Nicolás ocupado en mirar a su hermana, no contestó. Era verdad que había cambiado; sus palabras no le hicieran ningún efecto. Isabel pensaba irse, pera no con él, «¿Cómo será su marido?», se preguntó asustado. Isabel pensaba lo mismo.

—Nico, ¿cree que en este momento ya nació?

—¡No seas estúpida! —exclamó. Su hermana lo irritaba.

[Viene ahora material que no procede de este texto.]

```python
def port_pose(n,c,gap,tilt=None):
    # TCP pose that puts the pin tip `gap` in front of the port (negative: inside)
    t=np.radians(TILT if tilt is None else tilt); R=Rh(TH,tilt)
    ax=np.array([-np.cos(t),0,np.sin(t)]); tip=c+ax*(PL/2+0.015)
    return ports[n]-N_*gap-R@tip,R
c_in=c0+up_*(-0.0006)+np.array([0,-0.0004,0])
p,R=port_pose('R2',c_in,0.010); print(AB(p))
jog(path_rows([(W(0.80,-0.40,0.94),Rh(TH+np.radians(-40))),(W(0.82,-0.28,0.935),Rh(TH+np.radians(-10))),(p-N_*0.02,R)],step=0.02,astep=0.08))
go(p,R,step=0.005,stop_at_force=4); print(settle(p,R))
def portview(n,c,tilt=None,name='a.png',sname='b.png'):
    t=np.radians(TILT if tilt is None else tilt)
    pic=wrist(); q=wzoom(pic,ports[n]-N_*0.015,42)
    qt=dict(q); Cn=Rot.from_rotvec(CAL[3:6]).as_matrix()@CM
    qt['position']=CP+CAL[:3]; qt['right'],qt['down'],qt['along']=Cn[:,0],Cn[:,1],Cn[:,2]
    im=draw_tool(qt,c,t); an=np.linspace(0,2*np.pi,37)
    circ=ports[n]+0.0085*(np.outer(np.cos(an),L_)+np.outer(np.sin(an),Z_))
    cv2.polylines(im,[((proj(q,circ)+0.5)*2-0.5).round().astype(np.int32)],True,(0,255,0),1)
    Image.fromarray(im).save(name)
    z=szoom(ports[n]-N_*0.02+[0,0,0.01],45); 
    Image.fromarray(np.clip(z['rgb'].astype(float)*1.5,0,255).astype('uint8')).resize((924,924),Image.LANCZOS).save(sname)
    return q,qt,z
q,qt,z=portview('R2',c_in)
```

—En este momento debe estar en algún lugar, respondió ella sin inmutarse. Y se fue a buscarlo a lugares desconocidos y encontró a una figura que la ensombreció y que pasó junto a ella sin mirarla.

—No, no creo que yo me case…

—No se imaginen cosas que no existen, que no van a acabar bien —les recomendó la vieja cuando los jóvenes se disponían a irse.

—Doro, lo único que hay que imaginar es lo que no existe —le contestó Isabel desde el zaguán.

—¿Que quieres decir con esa tontería?

—Que hay que imaginar a los ángeles —gritó la joven y beso a la vieja que se quedó pensativa en su puerta, mirando cómo se alejaban, en la calle empedrada, los tres últimos amigos que le quedaban en el mundo.